朝鮮の独立運動家,政治家。号は夢陽。京畿道生れ。培材学堂,郵逓学校に学んだ後キリスト教に入信,教育事業を行った。1914年中国に渡り南京の金陵大学英文科に学び,18年上海で新韓青年党を組織金奎植パリ講和会議に派遣,三・一独立運動に際して19年4月大韓民国臨時政府樹立に参加。同年末日本に渡り陸軍大臣田中義一らに会い,記者会見でも朝鮮独立を主張して日本政界に物議をかもした。このとき吉野作造らにも会った。上海にもどり大韓人居留民団団長を務める一方,高麗共産党にも加わり,22年にはモスクワでの極東民族大会に出席,議長団の一人に選ばれた。その後上海を中心に韓国労兵会,中韓互助社の活動を行った。孫文とも交友があったという。

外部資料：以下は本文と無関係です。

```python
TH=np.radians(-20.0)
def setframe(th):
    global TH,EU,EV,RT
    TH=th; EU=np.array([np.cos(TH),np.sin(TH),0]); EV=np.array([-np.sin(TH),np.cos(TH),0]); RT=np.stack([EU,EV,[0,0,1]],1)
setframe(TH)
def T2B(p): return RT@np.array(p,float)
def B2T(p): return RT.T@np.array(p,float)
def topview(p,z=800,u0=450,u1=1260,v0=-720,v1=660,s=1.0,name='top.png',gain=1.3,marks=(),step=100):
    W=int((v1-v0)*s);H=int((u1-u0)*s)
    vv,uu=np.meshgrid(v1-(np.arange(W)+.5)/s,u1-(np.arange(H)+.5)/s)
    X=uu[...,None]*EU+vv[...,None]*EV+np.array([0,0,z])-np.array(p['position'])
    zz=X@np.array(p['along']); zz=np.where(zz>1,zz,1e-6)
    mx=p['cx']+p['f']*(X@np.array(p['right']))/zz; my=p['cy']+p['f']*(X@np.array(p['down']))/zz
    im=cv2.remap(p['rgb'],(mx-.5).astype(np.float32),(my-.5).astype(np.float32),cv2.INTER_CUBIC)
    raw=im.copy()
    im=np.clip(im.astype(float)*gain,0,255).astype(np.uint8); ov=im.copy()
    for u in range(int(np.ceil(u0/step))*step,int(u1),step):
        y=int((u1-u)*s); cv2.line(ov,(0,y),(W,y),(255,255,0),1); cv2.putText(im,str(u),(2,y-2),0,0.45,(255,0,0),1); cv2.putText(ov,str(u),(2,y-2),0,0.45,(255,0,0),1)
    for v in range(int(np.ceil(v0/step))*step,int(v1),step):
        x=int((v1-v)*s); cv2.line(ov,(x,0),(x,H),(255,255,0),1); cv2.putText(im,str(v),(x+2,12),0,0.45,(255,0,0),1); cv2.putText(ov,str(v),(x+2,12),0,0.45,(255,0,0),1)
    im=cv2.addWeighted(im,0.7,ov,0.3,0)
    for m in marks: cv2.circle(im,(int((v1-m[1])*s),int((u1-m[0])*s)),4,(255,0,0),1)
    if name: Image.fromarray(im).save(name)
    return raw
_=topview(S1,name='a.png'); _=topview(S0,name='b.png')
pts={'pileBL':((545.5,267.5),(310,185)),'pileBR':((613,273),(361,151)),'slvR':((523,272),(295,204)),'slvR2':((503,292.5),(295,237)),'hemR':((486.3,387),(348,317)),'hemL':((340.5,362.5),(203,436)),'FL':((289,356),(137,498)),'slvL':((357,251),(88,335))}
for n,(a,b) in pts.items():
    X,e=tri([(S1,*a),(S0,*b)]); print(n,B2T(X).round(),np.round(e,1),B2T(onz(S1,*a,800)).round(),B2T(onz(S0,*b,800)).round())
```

29年日本官憲に逮捕され,懲役3年の判決を受け,出獄後の33年《朝鮮中央日報》社長に就任したが,36年の〈日章旗抹消事件〉で廃刊となった。44年秘密結社建国同盟を結成,解放の日に備えて活動した。45年8月の解放に際して総督府に権力委譲を要求,朝鮮建国準備委員会を結成して委員長に就任,9月には朝鮮人民共和国を樹立,副主席となる。朝鮮人民党委員長,民主主義民族戦線議長を経て,47年勤労人民党委員長となり南朝鮮労働党朝鮮労働党)とは異なる道を歩んだ。左右合作委員会の左派代表として合作に努力したが,47年7月李承晩派に暗殺された。気骨ある社会主義者であり,雄弁家としても名高く,解放後の南朝鮮では最も人気のある政治家だったといわれる。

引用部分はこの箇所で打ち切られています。